Giugno 20, 2021

Comprare casa con mutuo, confronto 2010 vs 2020. A Genova si risparmia il 63 per cento

Un confronto utilissimo dell’ufficio studi di Tecnocasa, che fotografa i profondi cambiamenti avvenuti in un decennio nel mercato immobiliare. Dalla fiducia illimitata nel mattone allo scenario più fosco della pandemia, investire nelle abitazioni non è più una certezza. Ma non tutto è perduto.

Negli ultimi anni i ribassi dei prezzi immobiliari e l’andamento dei tassi sui mutui hanno determinato un importante risparmio per chi acquista casa. Sull’argomento, l’Ufficio Studi Gruppo Tecnocasa ha effettuato un raffronto su scala decennale, dal 2010 al 2020, ipotizzando l’acquisto di un trilocale di 90 mq effettuato ricorrendo ad un mutuo di 25 anni con un loan to value (percentuale finanziata) dell’80%.

Il calcolo del costo totale include gli interessi che, nel periodo totale, sono corrisposti alla banca, e le conclusioni, sintetizzate in una sola tabella, sono piuttosto eloquenti e fotografano i profondi cambiamenti del mercato immobiliare avvenuti non solo in termini di valori venali, ma anche in quanto alla considerazione che oggi gli italiani hanno dell’investimento immobiliare.

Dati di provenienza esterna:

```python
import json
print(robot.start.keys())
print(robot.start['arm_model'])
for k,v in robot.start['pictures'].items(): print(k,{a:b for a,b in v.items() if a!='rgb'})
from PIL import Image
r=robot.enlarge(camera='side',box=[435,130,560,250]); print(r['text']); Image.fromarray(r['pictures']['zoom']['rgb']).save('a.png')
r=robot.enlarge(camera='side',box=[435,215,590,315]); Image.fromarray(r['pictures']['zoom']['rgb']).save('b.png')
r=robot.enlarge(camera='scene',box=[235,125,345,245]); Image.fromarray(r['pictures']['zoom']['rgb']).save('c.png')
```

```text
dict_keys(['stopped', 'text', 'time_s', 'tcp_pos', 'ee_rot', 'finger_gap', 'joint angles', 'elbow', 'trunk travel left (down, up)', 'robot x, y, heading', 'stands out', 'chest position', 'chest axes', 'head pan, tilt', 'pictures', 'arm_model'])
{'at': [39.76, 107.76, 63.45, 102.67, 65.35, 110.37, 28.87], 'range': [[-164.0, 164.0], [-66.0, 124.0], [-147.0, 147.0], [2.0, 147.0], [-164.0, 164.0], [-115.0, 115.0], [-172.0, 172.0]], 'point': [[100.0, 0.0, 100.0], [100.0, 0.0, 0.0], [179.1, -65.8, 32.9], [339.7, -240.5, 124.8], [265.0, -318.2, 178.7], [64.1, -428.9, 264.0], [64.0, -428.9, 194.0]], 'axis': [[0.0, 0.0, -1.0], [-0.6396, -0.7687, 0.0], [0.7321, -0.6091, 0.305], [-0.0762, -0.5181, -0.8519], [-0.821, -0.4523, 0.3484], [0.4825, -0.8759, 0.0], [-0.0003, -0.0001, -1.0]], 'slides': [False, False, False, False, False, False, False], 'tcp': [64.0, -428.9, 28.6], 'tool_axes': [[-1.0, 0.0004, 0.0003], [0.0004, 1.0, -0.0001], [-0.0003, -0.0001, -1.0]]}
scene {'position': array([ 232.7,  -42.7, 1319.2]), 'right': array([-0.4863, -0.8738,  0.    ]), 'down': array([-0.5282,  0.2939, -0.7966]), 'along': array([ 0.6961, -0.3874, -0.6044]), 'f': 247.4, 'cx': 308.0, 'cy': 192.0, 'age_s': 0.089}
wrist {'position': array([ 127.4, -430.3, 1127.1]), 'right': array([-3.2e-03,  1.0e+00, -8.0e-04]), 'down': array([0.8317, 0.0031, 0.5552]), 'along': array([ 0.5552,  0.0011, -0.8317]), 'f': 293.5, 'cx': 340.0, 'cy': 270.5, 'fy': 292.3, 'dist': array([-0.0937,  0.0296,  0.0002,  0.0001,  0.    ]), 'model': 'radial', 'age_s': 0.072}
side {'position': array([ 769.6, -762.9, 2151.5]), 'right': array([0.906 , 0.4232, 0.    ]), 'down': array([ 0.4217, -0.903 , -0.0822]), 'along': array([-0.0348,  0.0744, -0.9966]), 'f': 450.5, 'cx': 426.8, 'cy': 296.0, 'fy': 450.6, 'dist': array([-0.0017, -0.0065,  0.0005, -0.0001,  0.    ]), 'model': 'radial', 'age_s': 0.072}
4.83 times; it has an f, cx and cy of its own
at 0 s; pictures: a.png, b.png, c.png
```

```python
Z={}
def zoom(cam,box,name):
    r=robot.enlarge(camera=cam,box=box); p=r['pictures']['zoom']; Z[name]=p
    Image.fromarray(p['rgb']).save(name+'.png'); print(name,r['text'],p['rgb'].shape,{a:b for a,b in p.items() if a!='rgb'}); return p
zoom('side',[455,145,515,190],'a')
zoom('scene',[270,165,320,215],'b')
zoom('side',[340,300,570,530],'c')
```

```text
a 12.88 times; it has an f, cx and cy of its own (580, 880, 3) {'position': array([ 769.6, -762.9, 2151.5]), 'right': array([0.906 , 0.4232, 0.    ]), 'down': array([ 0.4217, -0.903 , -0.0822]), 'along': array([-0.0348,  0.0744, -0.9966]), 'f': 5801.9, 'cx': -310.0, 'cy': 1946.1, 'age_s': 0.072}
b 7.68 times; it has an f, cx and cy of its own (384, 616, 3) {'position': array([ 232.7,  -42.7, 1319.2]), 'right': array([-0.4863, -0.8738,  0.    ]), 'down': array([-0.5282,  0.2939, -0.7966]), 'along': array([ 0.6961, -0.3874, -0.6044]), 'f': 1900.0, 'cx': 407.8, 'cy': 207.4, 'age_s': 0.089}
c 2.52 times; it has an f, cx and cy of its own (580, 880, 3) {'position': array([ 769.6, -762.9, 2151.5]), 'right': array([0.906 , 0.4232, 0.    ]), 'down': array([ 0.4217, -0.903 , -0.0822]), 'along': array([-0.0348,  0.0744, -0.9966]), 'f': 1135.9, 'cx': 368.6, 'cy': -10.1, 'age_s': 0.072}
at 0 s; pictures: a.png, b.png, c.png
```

Le tabelle di Tecnocasa, però, contengono una speranza: il risparmio, rispetto a dieci anni fa, è oggi irresistibile per chi detiene liquidità e vuole impiegarla nel mattone. Questo potrebbe contribuire ad una stabilizzazione dei prezzi all’interno di un range +2%/-2% che, se non consente più di parlare di valore da investimento immobilizzato nel tempo, permette di poter fare programmi a chi, dagli immobili, vuole ricavare un reddito dignitoso al netto dei costi di manutenzione straordinaria e delle imposte.

Nel dettaglio, la città dove attualmente l’abitazione costa decisamente meno rispetto a 10 anni fa è Genova, che registra un risparmio del 63%. Si tratta anche della città i cui immobili hanno perso di più negli ultimi anni (-55,9%) e, attualmente, per acquistare un’abitazione di 90 mq si deve mettere in conto una rata di 282 € al mese.

Il capoluogo lombardo è quello dove si risparmia meno: infatti, a Milano, i prezzi negli ultimi 10 anni sono in crescita, unica realtà in controtendenza. Per questo motivo l’abbattimento della rata è dovuto esclusivamente alla diminuzione dei tassi di interesse: si passa, infatti, da un esborso mensile di 1280 € al mese ad uno di 1045 € al mese, con un risparmio sul costo effettivo dell’immobile pari al 15%.